This work interrogates the extent to which High Culture—encompassing art, music, and literature—was transformed under authoritarian rule, and how culture itself was conscripted into a machinery of influence and control.
Cultural policy under the Nazi regime oscillated between destruction and reinvention. Public spectacles such as book burnings and ideologically charged exhibitions—most infamously Degenerate Art and The Eternal Jew—functioned as both cultural denunciation and didactic theatre, signaling what was to be abhorred. Despite various attempts, the regime’s quest to forge a distinct “Nazi culture” proved largely fruitless. Efforts to canonize Nazi-approved literature and music through state-sponsored competitions failed to take root. Instead, the regime often looked backwards, romanticizing an idealized German past. Hitler’s personal admiration for Wagner and Speer’s affinity for monumental neoclassicism were not widely echoed within the broader Party, where cultural tastes skewed more toward a sentimental, folkloric Germanism—much of which was obliterated by the Allied bombing campaigns.

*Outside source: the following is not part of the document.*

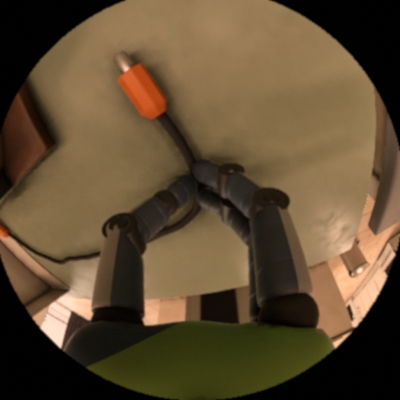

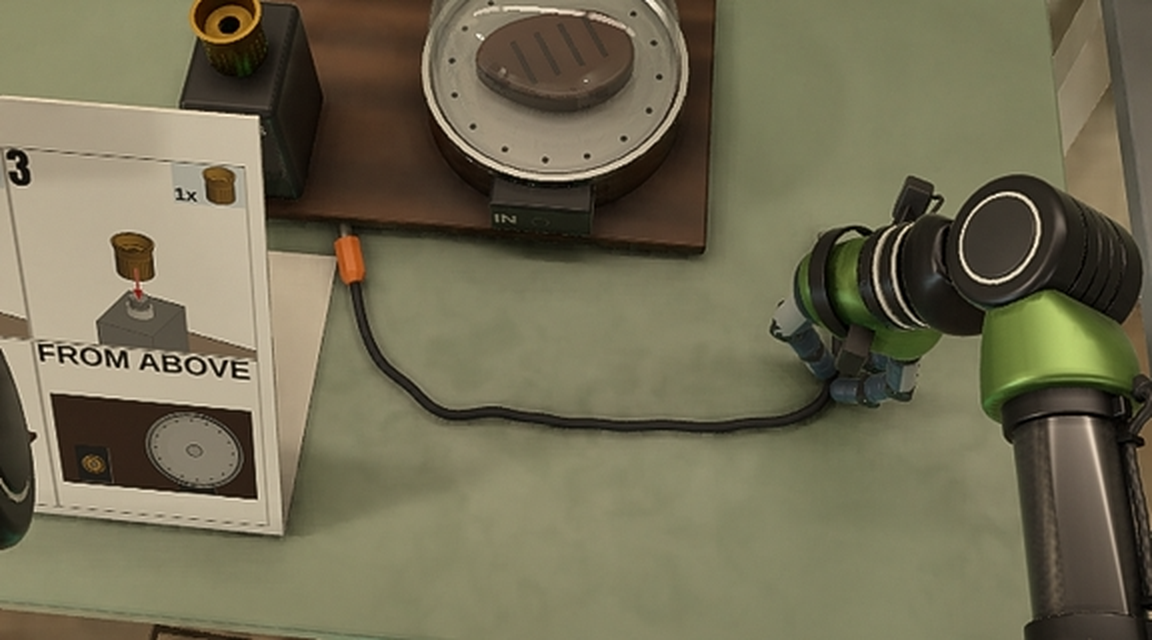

Continuities with the Weimar era were striking. Conservative and politically indifferent artists often joined the regime's corporatized cultural chambers, adopting its fascist aesthetic without necessarily embracing its ideology. Unique within the Third Reich’s racialized cultural landscape was the existence of the Jüdischer Kulturbund—a state-sanctioned Jewish cultural league. Though exploited for propaganda abroad, it simultaneously served as an instrument of segregation and control, foreshadowing the isolation and eventual annihilation of European Jewry.
By the outbreak of war, radio ownership in Germany had reached a staggering 70%—the highest per capita in the world—transforming the medium into an unprecedented tool of mass influence. Troops were supplied with radios, many expropriated from Jewish households. The military even operated its own broadcasting services. Programmes like Wunschkonzert für das Wehrmacht, a sentimental request show linking the home front to the front lines, eerily paralleled the BBC's later Two-Way Family Favourites. Entertainment, often innocuous in form, was interwoven with propaganda in both subtle and overt ways.
The book’s most compelling analysis lies not in its cataloguing of artists, actors, and composers—a task which grows tedious in places—but in its deployment of political and sociological frameworks to explain Nazism's cultural trajectory. The application of Hans Mommsen’s theory of polycratic chaos—of competing institutions beneath the Führer’s unifying figurehead—and Ian Kershaw’s concept of “working towards the Führer” offers a nuanced lens through which to view the cultural radicalisation of the regime. It introduces the notion of the innere Emigration—those who remained in Germany, emotionally and intellectually distant from Nazism, awaiting its demise while maintaining their silence, later claiming retrospective opposition.
The treatment of Joseph Goebbels’ role in orchestrating media manipulation is particularly incisive. Through radio and film, Goebbels both entertained and indoctrinated. Cinema became a vehicle for disseminating eugenic ideologies and anti-Semitic tropes. Biopics of historical figures such as Frederick the Great, Bismarck, and Paul Kruger extolled the virtues of strong, visionary leadership, all feeding into the construction of the “Hitler Myth”—a fiction Goebbels not only propagated but deeply believed in. Kater insightfully notes that the cult of leadership is indispensable to totalitarianism, contrasting Hitler’s increasing public absence—carefully curated to preserve his mystique—with Stalin’s omnipresence.
A particularly evocative example of myth-making is Goebbels’ fabrication of noble self-sacrifice at Stalingrad. While in truth 90,000 soldiers of the 6th Army surrendered—of whom a mere 5,000 returned to Germany—this catastrophe was recast as an epic of martyrdom.
Even as the war drew to a close, the regime clung to its cultural delusions. Before film screenings, newsreels produced by army film units reinforced the Nazi narrative. The production of Kolberg—a lavish historical epic celebrating resistance against Napoleon—was greenlit in 1942 and only completed in March 1945. Filmed with vast resources diverted from the crumbling war effort, it premiered just as Kolberg itself fell to Soviet forces and the Reich collapsed.
As with all cultural histories, personal taste inevitably shades interpretation. The Nazis’ disdain for jazz may be one of their more comprehensible aversions. The author’s focus on painting and literature proves more engaging than sections devoted to music, theatre, or sculpture.